すべての入力項目を単一のバッチとして処理します。スプレッドシート、データベース、API レスポンスからのリストのエンリッチメントに最適です。すべてのエンティティは、プロバイダーごとのレート制限のもとで並列処理されます。
ノード設定 — Batch Enrich操作:

POST /api/batch/startで送信され、並列で処理されます。デフォルトの Enrich Entity および Batch Enrich 操作では、スキーマ、ファイルアップロード、言語、ウェブ検索のみが表示され、最適なモデルと戦略は自動的に選択されます。Advanced 操作では、モデル、フュージョン、戦略、構造化出力を完全に制御できます。
スキーマ、モデル、言語、戦略のセレクターは、設定時にお使いのEntity Enricherインスタンスから選択肢を取得します。
エンリッチメント操作はSSEストリームをリアルタイムで消費し、完了を待ってから次のノードに結果を返します。
プリフライトの classification が不一致を検出した場合、コネクタは自動的に処理を続行します(n8n ワークフローは非対話型です)。
エンリッチメント呼び出しごとのデフォルトのタイムアウトは300秒で、大きなスキーマや低速なモデルに対応してノードごとに調整できます。
エンリッチメントごとに複数のモデルを選択できます。2つ以上のモデルを使用すると、結果は自動的にフュージョンされます。
デフォルトでは、出力にはenrichment済みのデータフィールドのみが含まれます。「Enrichmentメタデータを含める」をオンにすると、コスト、トークン、fusionの詳細、recordのIDが追加されます。
下流での比較のために、フュージョン結果と併せて個々のモデルの結果を任意で出力します。

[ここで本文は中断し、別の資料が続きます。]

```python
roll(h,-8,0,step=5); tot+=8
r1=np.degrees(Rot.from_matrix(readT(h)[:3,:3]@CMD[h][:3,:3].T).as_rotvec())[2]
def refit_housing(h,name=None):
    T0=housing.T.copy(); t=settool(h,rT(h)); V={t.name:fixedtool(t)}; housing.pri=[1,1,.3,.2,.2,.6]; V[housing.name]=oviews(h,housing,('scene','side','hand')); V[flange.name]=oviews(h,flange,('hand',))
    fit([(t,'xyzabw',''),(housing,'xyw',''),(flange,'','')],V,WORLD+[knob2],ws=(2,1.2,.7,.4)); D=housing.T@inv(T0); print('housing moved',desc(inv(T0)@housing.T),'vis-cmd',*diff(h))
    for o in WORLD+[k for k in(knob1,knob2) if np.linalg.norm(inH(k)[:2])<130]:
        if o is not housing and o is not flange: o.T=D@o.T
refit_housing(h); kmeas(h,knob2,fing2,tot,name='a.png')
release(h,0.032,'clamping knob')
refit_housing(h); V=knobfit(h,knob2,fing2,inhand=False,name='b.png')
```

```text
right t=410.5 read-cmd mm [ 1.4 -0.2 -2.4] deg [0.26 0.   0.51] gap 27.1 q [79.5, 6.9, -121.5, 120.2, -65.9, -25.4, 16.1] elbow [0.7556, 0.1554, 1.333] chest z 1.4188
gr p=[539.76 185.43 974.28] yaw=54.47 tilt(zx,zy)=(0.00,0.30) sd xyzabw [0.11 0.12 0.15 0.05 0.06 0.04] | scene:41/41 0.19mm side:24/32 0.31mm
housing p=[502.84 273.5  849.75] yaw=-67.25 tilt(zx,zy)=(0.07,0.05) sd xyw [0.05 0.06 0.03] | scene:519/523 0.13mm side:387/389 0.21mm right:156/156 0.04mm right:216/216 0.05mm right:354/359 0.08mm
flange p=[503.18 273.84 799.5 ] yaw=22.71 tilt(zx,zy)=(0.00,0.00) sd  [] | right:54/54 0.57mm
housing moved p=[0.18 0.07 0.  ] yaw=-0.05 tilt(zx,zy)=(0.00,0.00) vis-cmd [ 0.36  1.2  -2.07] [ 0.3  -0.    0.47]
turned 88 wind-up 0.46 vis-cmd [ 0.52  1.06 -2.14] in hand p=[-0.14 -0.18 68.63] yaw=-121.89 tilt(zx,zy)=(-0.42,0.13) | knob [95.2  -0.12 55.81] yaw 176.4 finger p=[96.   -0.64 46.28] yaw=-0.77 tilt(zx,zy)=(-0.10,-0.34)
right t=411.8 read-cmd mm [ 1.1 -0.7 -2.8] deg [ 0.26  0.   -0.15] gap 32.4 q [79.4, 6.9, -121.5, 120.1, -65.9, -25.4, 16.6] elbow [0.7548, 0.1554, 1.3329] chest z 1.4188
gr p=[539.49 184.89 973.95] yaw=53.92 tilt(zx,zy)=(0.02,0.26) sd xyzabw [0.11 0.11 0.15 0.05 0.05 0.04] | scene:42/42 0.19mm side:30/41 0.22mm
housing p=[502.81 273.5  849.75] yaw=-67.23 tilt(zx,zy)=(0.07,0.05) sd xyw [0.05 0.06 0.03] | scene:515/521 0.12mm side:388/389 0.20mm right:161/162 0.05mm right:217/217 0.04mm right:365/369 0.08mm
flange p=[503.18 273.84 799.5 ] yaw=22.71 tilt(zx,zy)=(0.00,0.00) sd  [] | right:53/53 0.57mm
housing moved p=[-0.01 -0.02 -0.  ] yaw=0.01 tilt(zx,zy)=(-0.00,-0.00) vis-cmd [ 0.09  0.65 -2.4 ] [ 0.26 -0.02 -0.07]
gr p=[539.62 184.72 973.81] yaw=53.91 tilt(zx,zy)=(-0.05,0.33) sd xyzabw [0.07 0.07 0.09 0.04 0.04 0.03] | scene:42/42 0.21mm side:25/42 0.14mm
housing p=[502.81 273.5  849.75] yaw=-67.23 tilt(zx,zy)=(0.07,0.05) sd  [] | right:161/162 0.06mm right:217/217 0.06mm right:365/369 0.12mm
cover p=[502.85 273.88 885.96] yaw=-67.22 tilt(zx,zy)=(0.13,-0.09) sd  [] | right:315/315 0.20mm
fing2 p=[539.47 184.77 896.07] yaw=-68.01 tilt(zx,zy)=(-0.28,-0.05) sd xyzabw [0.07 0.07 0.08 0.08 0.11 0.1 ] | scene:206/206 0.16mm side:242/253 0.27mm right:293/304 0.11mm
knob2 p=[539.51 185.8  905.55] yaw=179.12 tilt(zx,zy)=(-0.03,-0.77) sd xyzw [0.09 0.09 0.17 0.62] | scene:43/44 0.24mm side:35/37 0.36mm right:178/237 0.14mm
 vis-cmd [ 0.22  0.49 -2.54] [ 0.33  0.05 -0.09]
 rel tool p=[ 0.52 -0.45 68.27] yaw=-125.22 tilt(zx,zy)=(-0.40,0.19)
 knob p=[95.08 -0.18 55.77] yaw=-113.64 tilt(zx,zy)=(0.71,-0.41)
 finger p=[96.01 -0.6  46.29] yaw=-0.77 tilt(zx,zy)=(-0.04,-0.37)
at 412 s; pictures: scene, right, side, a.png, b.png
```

設定されている場合、モデルと言語のドロップダウンにはプラン制限が表示されます。クォータ適用による HTTP 402 エラーは、制限の詳細を含む明確で実行可能なメッセージとして表示されます。メタデータ出力には、下流のルーティング用に現在のプラン制限が含まれます。
Entity Enricher ノードは n8n の AI Agent にツールとして接続できます。これにより、エージェントは会話の途中でエンティティをエンリッチするタイミングやスキーマを取得するタイミングを自ら判断します。トリガーノードは意図的にこの形では提供していません。トリガーはワークフローを開始するものであり、エージェントが呼び出すものではないからです。
このパッケージには、すぐに使えるワークフローファイルが同梱されています。単一エンリッチメント、バッチ、ドキュメントからエンリッチメント、画像からサンプル、そしてスキーマへ、サンプルからスキーマ、差分フィードの PostgreSQL への排出です。一から組み立てる代わりに、いずれかをインポートして自分の認証情報に差し替えてください。